I imagine Jesus going to Bethany to get out of the spotlight, a place to relax and to take some time off from a hectic public life, put his feet up, and unwind – just as many of us do in intimate households of good friends.

This makes the illness and death of Lazarus all the more poignant. This wasn’t a stranger that Jesus just happened to encounter; it was Lazarus, a friend, a companion, a confidant, someone like family. Upon seeing Mary and Martha grieving near the tomb of Lazarus, Jesus himself weeps.

John’s gospel presents what many theologians refer to as a “high Christology.” The very Word of God, present with God from the beginning of all things, through whom all things were made, this Word, John declares, becomes human flesh (John 1:14).

My own thinking and study on that stunning declaration is often enhanced by engaging with the great work done at the Center for Theology and the Natural Sciences at the Graduate Theological Union. I’m thinking particularly of the recent public forum they hosted on “deep incarnation.”

Rather than seeing Jesus as only a significant historical figure of the past, on the one hand, or on the other as a unique and thus isolated moment of divine revelation, incarnation is instead the story of God’s reach into the very tissues of material and biological existence.

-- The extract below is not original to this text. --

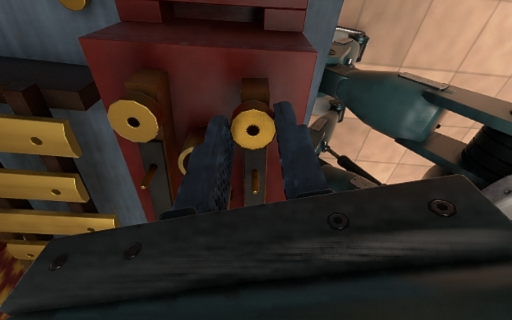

Ponder that for a moment: the infusion and penetration of the divine deep into matter itself, down to the very cellular even quantum level. Ponder if you can that uncanny, unfathomable, and mysterious bond between God and God’s creation.

John, I think, would heartily concur with that view, and then quickly remind us that this very Word of God made flesh actually wept over the death of a friend, a friend known in the ordinary, everyday intimacies of household life.

John charts what Bill Countryman (among others) has called a “mystical path” into God’s own life. I used to think that meant that I needed to find a different path. “Mysticism,” after all, is for spiritual Olympians – monks and nuns, desert hermits, anchorites, abbots, and abbesses – or at the very least, for those who are better than I am at the daily discipline of prayer and meditation.

dinner_partyBut no, John’s mystical path can also be traced by crashing at a friend’s house after a long day, or by trying to comfort dear friends in the midst of grief, or by tidying up a dirty kitchen after a household meal.

Brother Lawrence, a seventeenth century monastic and mystic in Paris, spent most of his working hours in the monastery’s kitchen, cooking and cleaning. He once said, “I felt Jesus Christ as close to me in the kitchen as I ever did in the Blessed Sacrament.”

He could say that, it seems to me, because he paid attention.

There are many different ways to observe this Lenten season, whether getting away for a silent retreat, giving up chocolate, or volunteering at a food bank.  What we do matters far less than paying attention while we do it. I’ve come to appreciate Lent for precisely that, the simple but profound invitation to pay attention and to notice the deep incarnation of God in the most ordinary rhythms of daily life.

Whatever it is you need to do to pay attention and to notice, that is your Lenten discipline. And it’s never too late to start.

It’s never too late to pay attention and encounter the mystery of God in the embrace of a friend, in the convivial chatter over a shared meal, in the random exchange with a grocery clerk, in workplace politics, in the backyard bloom of a rose, in the wag of a happy dog’s tail, in a hike through the nearby regional park.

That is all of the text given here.